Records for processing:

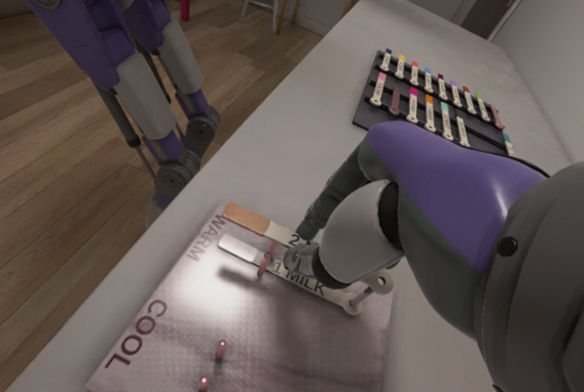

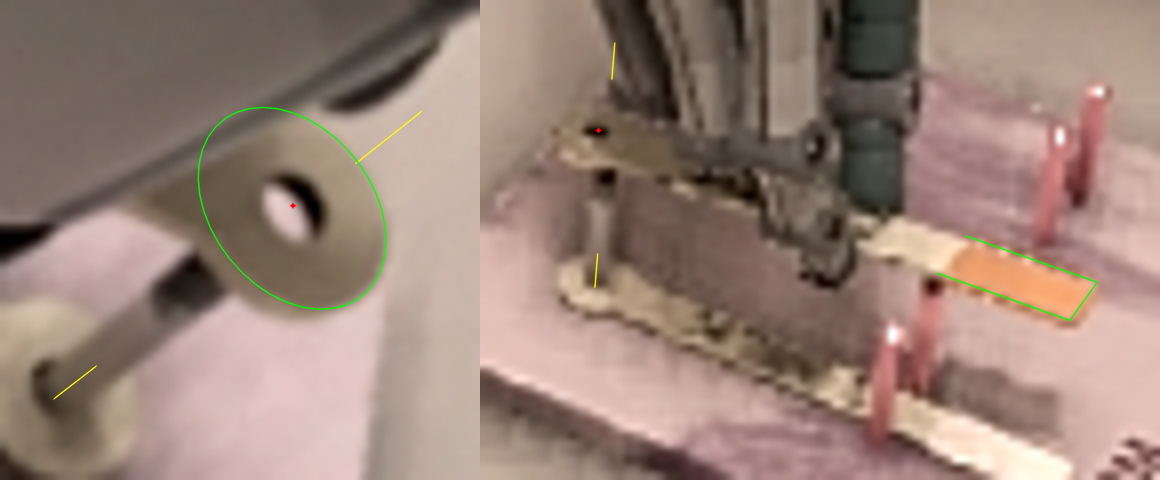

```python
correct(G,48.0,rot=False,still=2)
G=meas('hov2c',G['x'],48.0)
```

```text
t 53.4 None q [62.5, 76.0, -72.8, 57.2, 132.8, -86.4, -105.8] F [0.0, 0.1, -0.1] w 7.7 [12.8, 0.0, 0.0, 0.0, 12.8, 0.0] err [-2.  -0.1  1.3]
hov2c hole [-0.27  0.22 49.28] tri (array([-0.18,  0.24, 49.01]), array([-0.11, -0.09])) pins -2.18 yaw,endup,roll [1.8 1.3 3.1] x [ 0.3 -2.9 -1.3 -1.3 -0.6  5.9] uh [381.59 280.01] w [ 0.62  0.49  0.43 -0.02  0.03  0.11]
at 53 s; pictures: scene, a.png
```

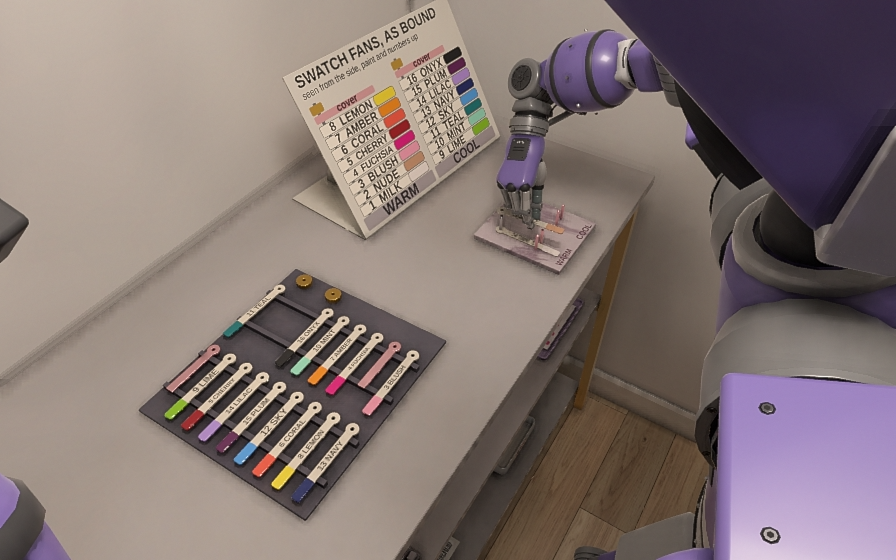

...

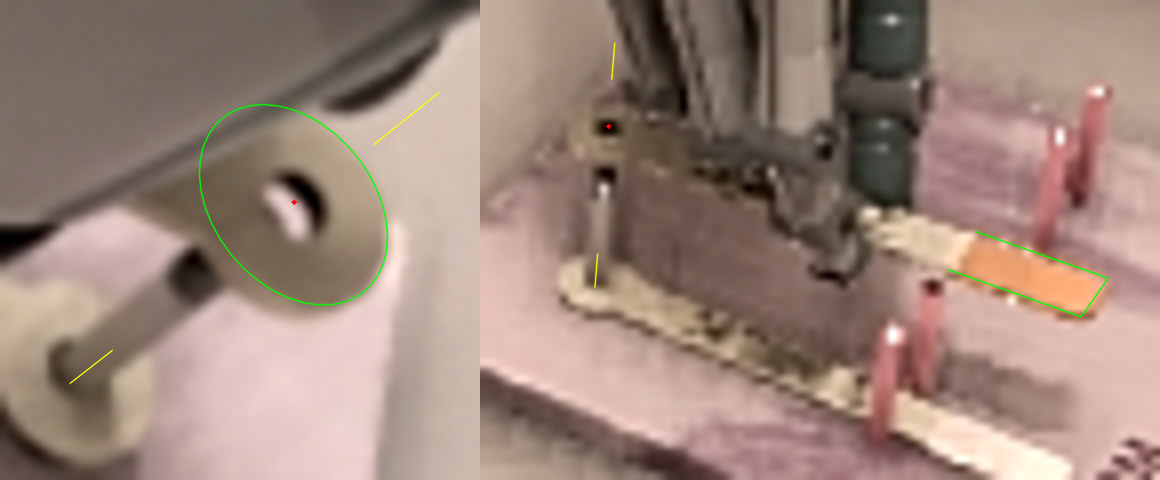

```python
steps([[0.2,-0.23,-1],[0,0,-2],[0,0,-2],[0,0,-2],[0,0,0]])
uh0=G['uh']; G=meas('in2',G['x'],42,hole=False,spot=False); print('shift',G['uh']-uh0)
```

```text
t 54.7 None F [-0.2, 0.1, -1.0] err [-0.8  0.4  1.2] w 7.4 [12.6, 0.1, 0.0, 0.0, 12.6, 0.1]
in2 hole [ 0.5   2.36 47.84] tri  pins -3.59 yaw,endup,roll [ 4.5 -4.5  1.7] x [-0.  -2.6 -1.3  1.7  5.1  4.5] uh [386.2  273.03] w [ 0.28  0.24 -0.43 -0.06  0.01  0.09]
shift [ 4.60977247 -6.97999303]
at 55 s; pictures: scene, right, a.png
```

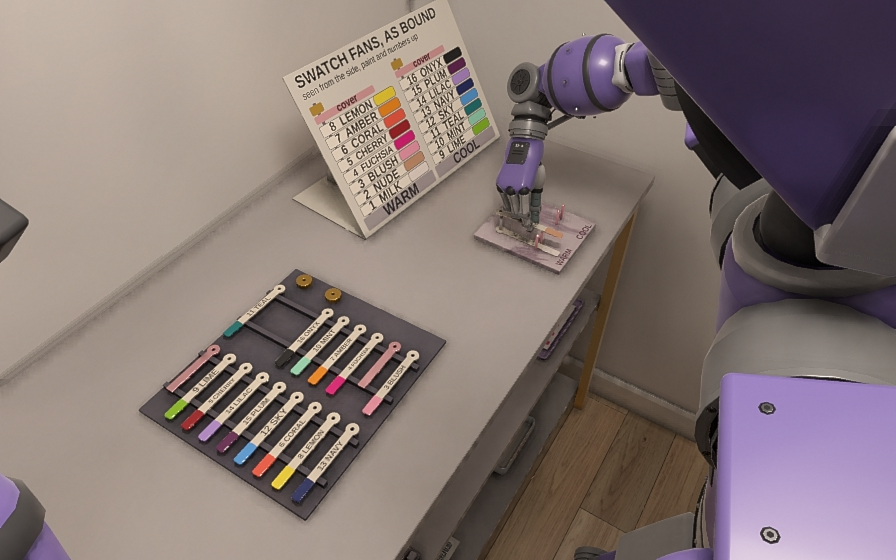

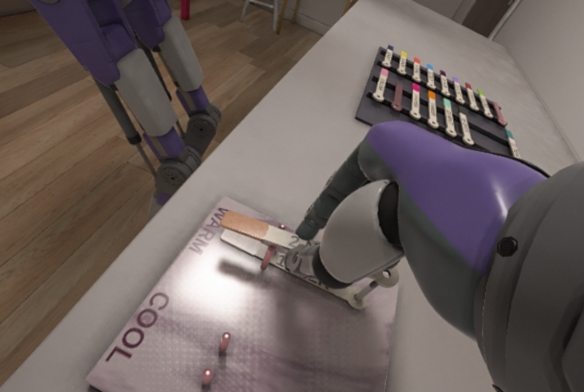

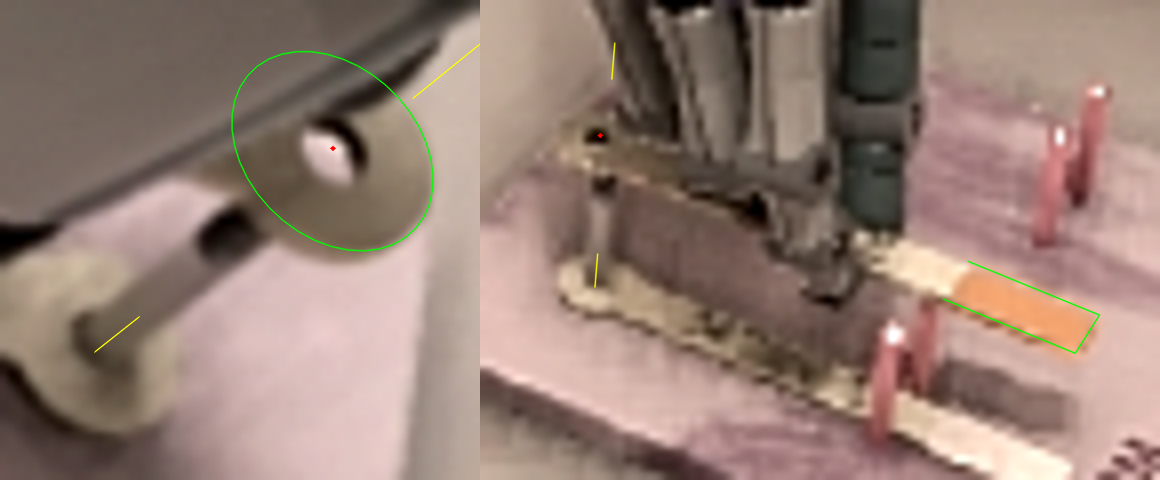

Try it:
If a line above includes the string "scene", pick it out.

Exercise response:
at 53 s; pictures: scene, a.png
at 55 s; pictures: scene, right, a.png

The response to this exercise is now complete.